Beyond Office, the update also patches Azure ACI Confidential Container elevation of privilege flaws (CVE-2026-23651 and CVE-2026-26124, both Critical), Windows Print Spooler RCE, three Windows RRAS remote code execution bugs, and a Kerberos security feature bypass. Satnam Narang at Tenable noted that over half of this month’s CVEs were privilege escalation bugs, with six rated exploitation more likely across Windows Graphics Component, Windows Accessibility Infrastructure, Windows Kernel, Windows SMB Server, and Winlogon.

The Patching Problem is Structural

The vulnerability count is almost secondary to the timeline problem. A BitSight analysis cited by Gopher Security found that private sector admins routinely miss urgent patching deadlines for high-severity CVEs – not through negligence, but because responsible patch management involves testing cycles that can run up to two weeks before production rollout.

The attackers do not have that constraint. Patch diffing tools – which compare patched and unpatched binaries to reverse-engineer the underlying vulnerability – allow threat actors to weaponize newly released patches within 24 to 48 hours. Cisco Talos reported that nearly 40% of all intrusions in Q4 2025 involved exploited vulnerabilities as the initial access vector. Rapid7’s 2026 Global Threat Landscape Report found the median time from vulnerability publication to inclusion in the CISA Known Exploited Vulnerabilities catalog dropped from 8.5 days to 5.0 days year over year.

That gap – two weeks for a careful enterprise patch cycle versus 24-48 hours for a weaponized exploit – is where most breaches happen.

What to Prioritise

For organisations running SQL Server in multi-user environments, CVE-2026-21262 should be treated as urgent. Privilege escalation to sysadmin with no user interaction required is the kind of vulnerability that becomes the second act in a breach rather than the first. An attacker with any valid low-privilege account can use it to take full database control.

For environments running Microsoft Office, the two preview-pane RCE flaws (CVE-2026-26110, CVE-2026-26113) are the most likely to be weaponised against end users. Preview-pane exploits have a strong track record of appearing in phishing campaigns shortly after patch release, because the barrier to triggering them is low – the victim only needs to receive a file in Outlook.

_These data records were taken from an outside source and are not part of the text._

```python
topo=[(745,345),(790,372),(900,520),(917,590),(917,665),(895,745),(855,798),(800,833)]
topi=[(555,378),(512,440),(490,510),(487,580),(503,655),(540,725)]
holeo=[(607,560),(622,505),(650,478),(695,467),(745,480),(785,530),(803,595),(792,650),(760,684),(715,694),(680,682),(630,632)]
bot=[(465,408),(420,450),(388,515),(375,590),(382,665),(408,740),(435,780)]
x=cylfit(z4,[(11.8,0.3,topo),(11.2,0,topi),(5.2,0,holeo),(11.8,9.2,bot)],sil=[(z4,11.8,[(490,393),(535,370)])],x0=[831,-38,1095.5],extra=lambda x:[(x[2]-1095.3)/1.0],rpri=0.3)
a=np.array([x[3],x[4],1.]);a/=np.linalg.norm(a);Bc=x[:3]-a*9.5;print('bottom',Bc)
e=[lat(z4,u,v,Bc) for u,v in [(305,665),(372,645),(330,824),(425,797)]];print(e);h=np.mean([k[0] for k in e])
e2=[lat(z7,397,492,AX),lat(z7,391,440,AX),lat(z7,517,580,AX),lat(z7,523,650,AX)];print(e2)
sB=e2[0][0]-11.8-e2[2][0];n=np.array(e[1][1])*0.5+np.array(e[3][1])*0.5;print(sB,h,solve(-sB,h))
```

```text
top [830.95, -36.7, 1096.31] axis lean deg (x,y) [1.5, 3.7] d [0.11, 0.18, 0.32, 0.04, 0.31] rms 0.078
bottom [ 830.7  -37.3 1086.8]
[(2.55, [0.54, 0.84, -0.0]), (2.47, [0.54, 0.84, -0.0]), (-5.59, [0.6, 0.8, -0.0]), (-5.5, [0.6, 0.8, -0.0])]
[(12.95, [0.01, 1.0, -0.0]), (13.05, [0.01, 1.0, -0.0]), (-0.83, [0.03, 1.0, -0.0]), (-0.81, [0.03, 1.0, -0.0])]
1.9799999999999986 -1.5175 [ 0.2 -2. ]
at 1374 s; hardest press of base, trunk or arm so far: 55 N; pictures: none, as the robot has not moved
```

The .NET denial of service (CVE-2026-26127) affects any application running on .NET 9.0 or 10.0 regardless of OS, including Linux and macOS deployments. If you’re running .NET microservices or public-facing APIs on non-Windows infrastructure, this one applies to you.

The Broader Context

Ransomware leak posts increased 46.4% year over year according to Rapid7’s 2026 Global Threat Landscape Report, even as incident rates fluctuated. The exploitation economics are straightforward: vulnerability disclosure timelines are compressing, exploitation tooling is increasingly automated, and patch management processes built for a slower era have not kept pace.

The March 2026 Patch Tuesday is not an anomaly. It is a typical month. The question for security teams is not whether patches exist – they do, and they are available now. The question is whether the testing and deployment pipeline is fast enough to close the window before it becomes an entry point.

If your SQL Server instances are not patched for CVE-2026-21262 within the next 48-72 hours, treat them as a live risk.